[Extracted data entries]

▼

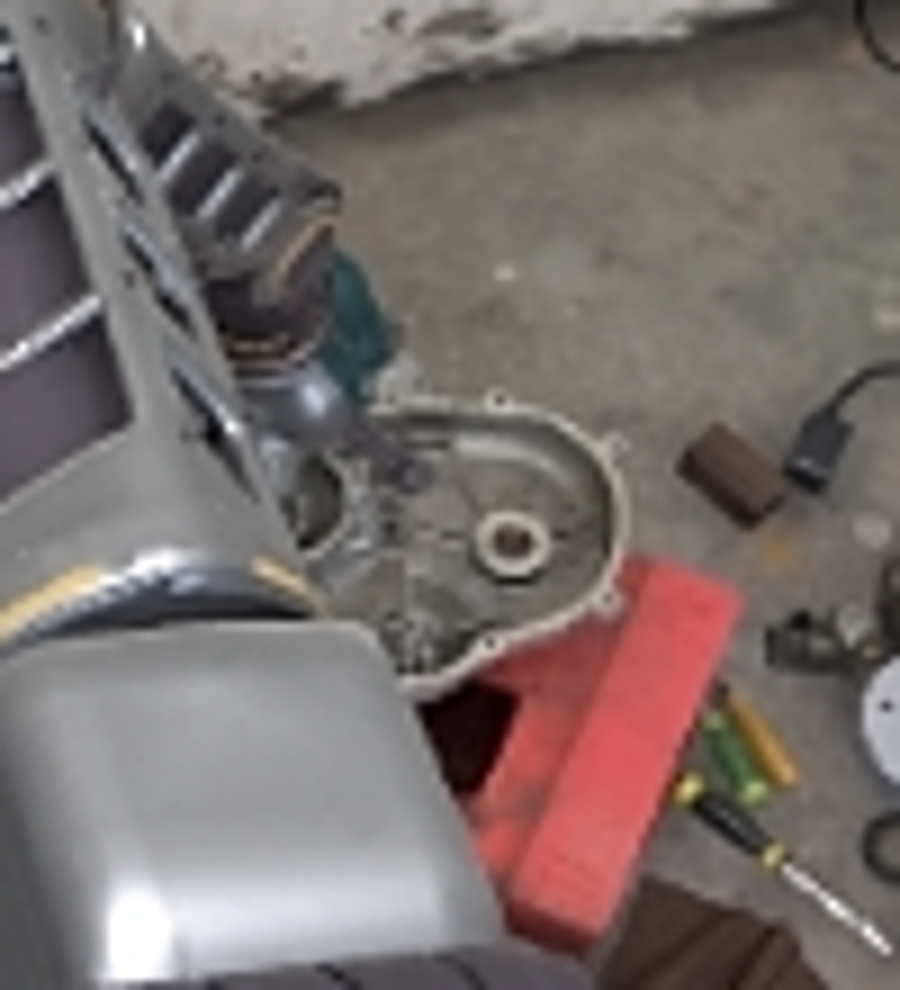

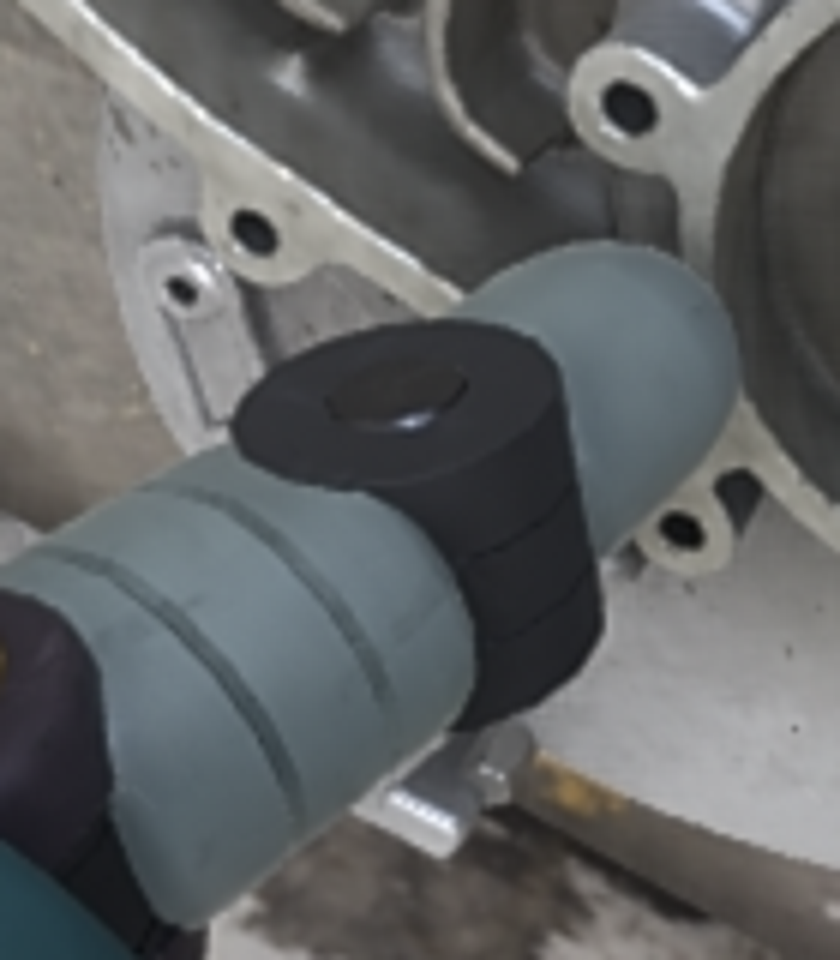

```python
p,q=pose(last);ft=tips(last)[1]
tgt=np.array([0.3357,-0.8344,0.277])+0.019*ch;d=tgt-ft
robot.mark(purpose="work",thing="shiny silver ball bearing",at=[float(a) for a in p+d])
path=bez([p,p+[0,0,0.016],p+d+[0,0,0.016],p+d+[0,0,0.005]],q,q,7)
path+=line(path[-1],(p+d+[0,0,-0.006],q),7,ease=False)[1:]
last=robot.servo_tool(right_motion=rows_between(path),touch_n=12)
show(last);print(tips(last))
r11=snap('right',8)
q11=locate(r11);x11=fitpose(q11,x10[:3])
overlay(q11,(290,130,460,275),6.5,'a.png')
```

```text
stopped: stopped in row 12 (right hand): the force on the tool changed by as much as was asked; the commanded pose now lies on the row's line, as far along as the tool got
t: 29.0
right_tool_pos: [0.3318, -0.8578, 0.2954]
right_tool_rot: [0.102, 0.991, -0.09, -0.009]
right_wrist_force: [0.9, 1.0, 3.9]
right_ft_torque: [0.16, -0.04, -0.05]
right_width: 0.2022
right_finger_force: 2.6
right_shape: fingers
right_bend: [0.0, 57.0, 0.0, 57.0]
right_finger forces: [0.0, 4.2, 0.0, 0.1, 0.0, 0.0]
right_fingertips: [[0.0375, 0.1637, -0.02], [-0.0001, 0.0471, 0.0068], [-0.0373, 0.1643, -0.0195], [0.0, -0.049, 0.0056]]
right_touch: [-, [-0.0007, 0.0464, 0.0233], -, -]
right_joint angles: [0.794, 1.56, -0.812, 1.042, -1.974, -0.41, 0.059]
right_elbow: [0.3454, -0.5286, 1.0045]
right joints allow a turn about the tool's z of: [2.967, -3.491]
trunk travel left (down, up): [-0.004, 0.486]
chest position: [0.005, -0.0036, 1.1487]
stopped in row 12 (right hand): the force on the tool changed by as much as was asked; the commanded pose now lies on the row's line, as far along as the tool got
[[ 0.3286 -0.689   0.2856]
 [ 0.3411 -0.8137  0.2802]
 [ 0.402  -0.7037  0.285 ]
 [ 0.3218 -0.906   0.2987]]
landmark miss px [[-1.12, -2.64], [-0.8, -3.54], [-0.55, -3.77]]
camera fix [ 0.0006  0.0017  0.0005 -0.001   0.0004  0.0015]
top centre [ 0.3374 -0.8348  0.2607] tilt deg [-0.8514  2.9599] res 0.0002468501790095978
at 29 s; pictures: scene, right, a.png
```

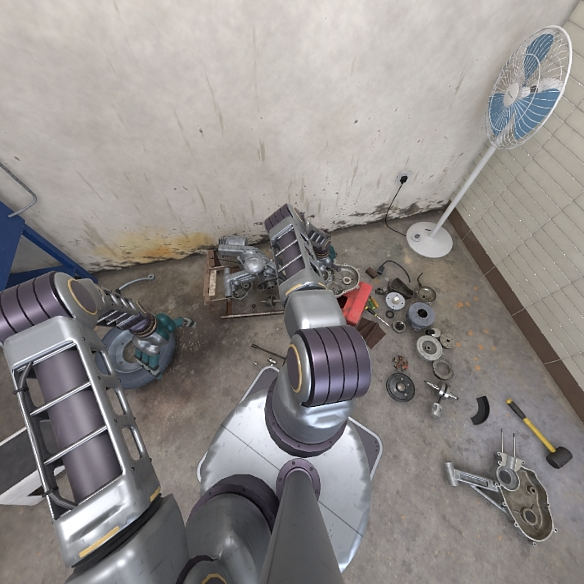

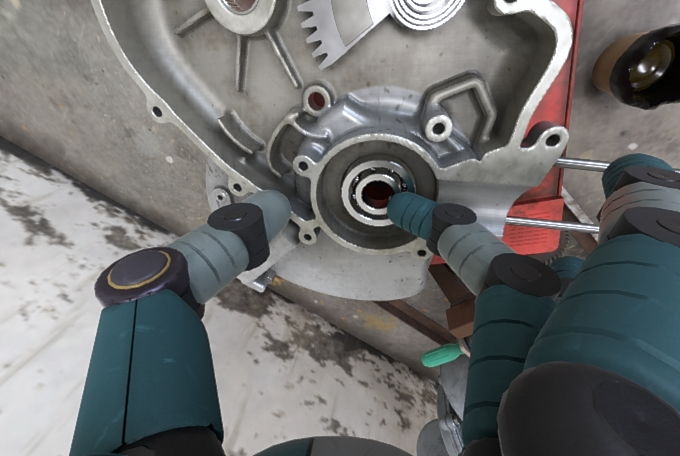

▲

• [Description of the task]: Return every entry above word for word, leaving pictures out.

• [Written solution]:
```python
p,q=pose(last);ft=tips(last)[1]
tgt=np.array([0.3357,-0.8344,0.277])+0.019*ch;d=tgt-ft
robot.mark(purpose="work",thing="shiny silver ball bearing",at=[float(a) for a in p+d])
path=bez([p,p+[0,0,0.016],p+d+[0,0,0.016],p+d+[0,0,0.005]],q,q,7)
path+=line(path[-1],(p+d+[0,0,-0.006],q),7,ease=False)[1:]
last=robot.servo_tool(right_motion=rows_between(path),touch_n=12)
show(last);print(tips(last))
r11=snap('right',8)
q11=locate(r11);x11=fitpose(q11,x10[:3])
overlay(q11,(290,130,460,275),6.5,'a.png')
```

```text
stopped: stopped in row 12 (right hand): the force on the tool changed by as much as was asked; the commanded pose now lies on the row's line, as far along as the tool got
t: 29.0
right_tool_pos: [0.3318, -0.8578, 0.2954]
right_tool_rot: [0.102, 0.991, -0.09, -0.009]
right_wrist_force: [0.9, 1.0, 3.9]
right_ft_torque: [0.16, -0.04, -0.05]
right_width: 0.2022
right_finger_force: 2.6
right_shape: fingers
right_bend: [0.0, 57.0, 0.0, 57.0]
right_finger forces: [0.0, 4.2, 0.0, 0.1, 0.0, 0.0]
right_fingertips: [[0.0375, 0.1637, -0.02], [-0.0001, 0.0471, 0.0068], [-0.0373, 0.1643, -0.0195], [0.0, -0.049, 0.0056]]
right_touch: [-, [-0.0007, 0.0464, 0.0233], -, -]
right_joint angles: [0.794, 1.56, -0.812, 1.042, -1.974, -0.41, 0.059]
right_elbow: [0.3454, -0.5286, 1.0045]
right joints allow a turn about the tool's z of: [2.967, -3.491]
trunk travel left (down, up): [-0.004, 0.486]
chest position: [0.005, -0.0036, 1.1487]
stopped in row 12 (right hand): the force on the tool changed by as much as was asked; the commanded pose now lies on the row's line, as far along as the tool got
[[ 0.3286 -0.689   0.2856]
 [ 0.3411 -0.8137  0.2802]
 [ 0.402  -0.7037  0.285 ]
 [ 0.3218 -0.906   0.2987]]
landmark miss px [[-1.12, -2.64], [-0.8, -3.54], [-0.55, -3.77]]
camera fix [ 0.0006  0.0017  0.0005 -0.001   0.0004  0.0015]
top centre [ 0.3374 -0.8348  0.2607] tilt deg [-0.8514  2.9599] res 0.0002468501790095978
at 29 s; pictures: scene, right, a.png
```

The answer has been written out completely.